Yo me rezagaba, mantenía la boca cerrada y pensaba: «Más vale que esa casera sea estupenda». En cuanto estuvimos al otro lado del túnel las chicas del paraguas se rieron tontamente y se acusaron de ser unas miedicas. Ello me hizo pensar en las veces que yo he estado en la oscuridad y sentía que había alguien más, hasta llegar a convencerme a mí misma de que estaba equivocada. Probablemente nueve de cada diez veces había realmente alguien.
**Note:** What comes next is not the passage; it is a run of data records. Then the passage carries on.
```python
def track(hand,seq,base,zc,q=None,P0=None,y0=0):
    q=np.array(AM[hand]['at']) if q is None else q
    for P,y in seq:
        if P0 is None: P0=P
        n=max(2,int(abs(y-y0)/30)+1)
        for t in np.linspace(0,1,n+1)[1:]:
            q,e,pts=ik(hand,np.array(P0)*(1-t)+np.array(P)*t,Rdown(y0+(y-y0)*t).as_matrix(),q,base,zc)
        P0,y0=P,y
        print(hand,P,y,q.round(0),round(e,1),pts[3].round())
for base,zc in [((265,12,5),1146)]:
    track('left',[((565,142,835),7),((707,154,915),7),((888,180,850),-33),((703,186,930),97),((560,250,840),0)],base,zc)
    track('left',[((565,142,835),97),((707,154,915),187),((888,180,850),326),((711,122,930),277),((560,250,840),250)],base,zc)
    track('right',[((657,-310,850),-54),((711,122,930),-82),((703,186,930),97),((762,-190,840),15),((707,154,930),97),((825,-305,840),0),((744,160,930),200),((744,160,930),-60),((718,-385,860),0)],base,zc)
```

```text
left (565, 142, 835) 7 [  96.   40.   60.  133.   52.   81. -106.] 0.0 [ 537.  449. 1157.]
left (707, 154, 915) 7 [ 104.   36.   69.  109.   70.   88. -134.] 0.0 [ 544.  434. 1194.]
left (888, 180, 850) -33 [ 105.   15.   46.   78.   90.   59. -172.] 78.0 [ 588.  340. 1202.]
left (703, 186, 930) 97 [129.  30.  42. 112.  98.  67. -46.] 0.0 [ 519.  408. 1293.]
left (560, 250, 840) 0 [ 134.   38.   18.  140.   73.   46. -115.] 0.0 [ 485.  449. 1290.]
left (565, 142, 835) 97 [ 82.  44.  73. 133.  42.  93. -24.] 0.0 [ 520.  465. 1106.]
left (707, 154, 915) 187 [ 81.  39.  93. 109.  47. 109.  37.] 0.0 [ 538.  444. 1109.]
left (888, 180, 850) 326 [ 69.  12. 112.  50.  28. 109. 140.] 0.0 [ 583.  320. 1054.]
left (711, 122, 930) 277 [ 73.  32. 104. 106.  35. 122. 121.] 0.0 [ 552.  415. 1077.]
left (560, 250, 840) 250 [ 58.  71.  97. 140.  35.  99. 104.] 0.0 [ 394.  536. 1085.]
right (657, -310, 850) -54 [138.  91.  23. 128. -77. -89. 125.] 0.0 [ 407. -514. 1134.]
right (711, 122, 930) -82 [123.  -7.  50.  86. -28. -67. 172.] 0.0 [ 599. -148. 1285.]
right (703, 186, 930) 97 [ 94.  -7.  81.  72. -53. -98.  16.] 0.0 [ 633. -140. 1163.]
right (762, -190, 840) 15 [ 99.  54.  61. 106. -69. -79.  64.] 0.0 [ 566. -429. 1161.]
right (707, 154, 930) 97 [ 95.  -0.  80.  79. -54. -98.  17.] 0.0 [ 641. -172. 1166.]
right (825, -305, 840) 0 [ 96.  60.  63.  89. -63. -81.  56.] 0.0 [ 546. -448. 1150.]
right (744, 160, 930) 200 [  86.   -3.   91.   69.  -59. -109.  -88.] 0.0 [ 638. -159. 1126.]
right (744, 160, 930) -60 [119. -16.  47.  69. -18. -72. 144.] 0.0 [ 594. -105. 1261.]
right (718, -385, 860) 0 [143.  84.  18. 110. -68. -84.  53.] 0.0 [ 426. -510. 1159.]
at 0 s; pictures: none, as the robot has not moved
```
Cuando las chicas del paraguas entraron por fin en un edificio de ladrillo estrecho y anodino, me paseé durante unos minutos por delante de la puerta cerrada, preguntándome qué historia iba a contar. Pero yo no sabía el nombre de la casera y hacía demasiado frío para pensar. Llamé a la puerta y me las arreglé para entrar y preguntar por la señora de la casa sin tiritar demasiado. Tenía el pelo gris acerado, una figura elegante y una expresión de «¡Cariño, qué me vas a contar a mí!» a partir de la cual se creaban todas sus demás expresiones, desde la alegría a la irritación.
«He oído que tiene usted huéspedes—dije—. Por favor, no me diga que estoy equivocada…», y me quedé sin palabras. Me ofreció su propio sofá, apiló cojines a mi alrededor hasta que sólo sobresalía mi cabeza y pidió que trajeran sopa y mantas. Su nombre era señora Lennox y era oriunda de Flax Hill: «Ya sabes, de Massachusetts de pura cepa». Me dijo que nunca había perdido un posible inquilino y las chicas que respondieron a su petición de sopa y mantas le dieron la razón. «Tampoco se mete en tus asuntos», añadió una de ellas. (Eso resultó ser cierto. No te la encontrabas, sino que tenías que concertar cita con ella). Las chicas no se habían puesto de acuerdo, así que aparecieron con cuatro cuencos de sopa y siete mantas. Lo tomé por una señal de que era bienvenida y dije «Gracias» unas cincuenta veces seguidas hasta que alguien observó riéndose que sólo me ofrecían sopa.
Como no tenía otra cosa que hacer en los siguientes días, traté de identificar a las chicas del paraguas por el sonido de sus voces. Pero quince mujeres viviendo juntas llegan a sonar igual. Cualquiera de ellas podría haber sido la que me guió entre la nieve.
Durante los primeros meses mi relación con Flax Hill fue inestable: ni la ciudad ni yo estábamos seguras de si realmente me iba a quedar. Y por ello Flax Hill se comportaba un poquito mal, desapareciendo cuando me iba a dormir y reconstruyéndose chapuceramente de nuevo por la mañana; pasaba junto a bancos del parque, cabinas de teléfono y entradas a callejones que, estoy absolutamente segura, no se encontraban allí la tarde anterior. La habitación de mi pensión era de lo más barato de la zona y hacía honor a su precio. Una cama estrecha, vigas tan bajas que me golpeaba continuamente la cabeza y vistas hacia una deprimente parada de autobús (el letrero era ilegible). En mi habitación no había silla para sentarse ni tampoco espejo, de modo que tenía breves reuniones conmigo misma mientras me lavaba la cara en el cuarto de baño del pasillo: «He oído que es la compañera de un gánster», susurraba, repitiendo cosas que había oído por casualidad mientras suponían que yo estaba demasiado lejos para escuchar. «¡Qué va!, es una actriz estudiando su próximo papel. Creedme, ya he visto casos así antes». La mujer del espejo me hacía un gran guiño, me decía que todo pasaría pronto y luego me enviaba a la cama sola.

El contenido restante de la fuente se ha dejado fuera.